Exportin 5 Le plasmide double nickase (h) se compose d'une paire de plasmides appariés, conçus pour une édition hautement spécifique du locus XPO5 dans les lignées cellulaires human. Chaque plasmide exprime une nickase Cas9 D10A et un sgRNA distinct ciblant des brins d'ADN opposés au sein de XPO5. Lorsqu'elles sont dirigées vers des sites adjacents sur des brins d'ADN opposés, les deux nickases génèrent des cassures simple brin décalées qui, ensemble, produisent une cassure double brin décalée, nécessitant une activité coordonnée sur la cible de la part des deux guides.
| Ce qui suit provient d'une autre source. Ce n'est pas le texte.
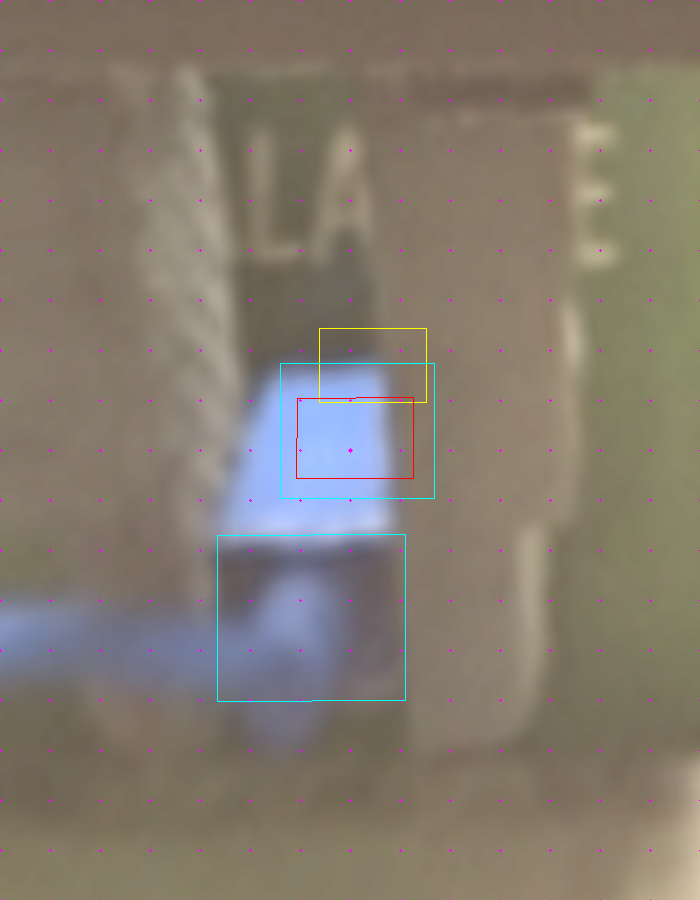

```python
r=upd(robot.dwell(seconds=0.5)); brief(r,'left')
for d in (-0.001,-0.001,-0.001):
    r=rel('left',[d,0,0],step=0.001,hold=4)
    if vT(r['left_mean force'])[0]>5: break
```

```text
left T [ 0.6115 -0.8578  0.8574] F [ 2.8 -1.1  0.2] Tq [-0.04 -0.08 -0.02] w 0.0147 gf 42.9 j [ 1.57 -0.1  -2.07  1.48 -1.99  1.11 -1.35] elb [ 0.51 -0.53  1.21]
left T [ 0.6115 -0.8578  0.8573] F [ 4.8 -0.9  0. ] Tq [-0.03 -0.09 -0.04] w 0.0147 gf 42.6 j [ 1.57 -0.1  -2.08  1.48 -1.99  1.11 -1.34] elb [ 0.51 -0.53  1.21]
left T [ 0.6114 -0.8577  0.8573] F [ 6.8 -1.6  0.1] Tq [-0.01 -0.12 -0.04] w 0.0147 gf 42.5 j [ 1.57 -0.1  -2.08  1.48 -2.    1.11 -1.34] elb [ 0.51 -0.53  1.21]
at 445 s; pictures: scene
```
La cassure d'ADN qui en résulte est résolue par les voies de réparation cellulaires endogènes, le plus souvent par jonction non homologue (NHEJ), ce qui conduit à des insertions ou des délétions qui perturbent la fonction de XPO5. En nécessitant l'engagement de deux ARNsg au locus cible, l'approche par double nick améliore la spécificité de l'édition et offre une stratégie CRISPR complémentaire pour les applications où un contrôle supplémentaire de la précision du ciblage est souhaité.
Afin de faciliter l'identification efficace des cellules éditées, un plasmide code pour la GFP permettant la visualisation par fluorescence des populations transfectées, tandis que le plasmide compagnon porte un gène de résistance à la puromycine pour la sélection antibiotique. Ensemble, ces caractéristiques favorisent l'enrichissement efficace des populations co-transfectées et simplifient la validation des clones présentant une perturbation de XPO5.
Réservé à la recherche. N'est pas destiné à un usage diagnostique ou thérapeutique.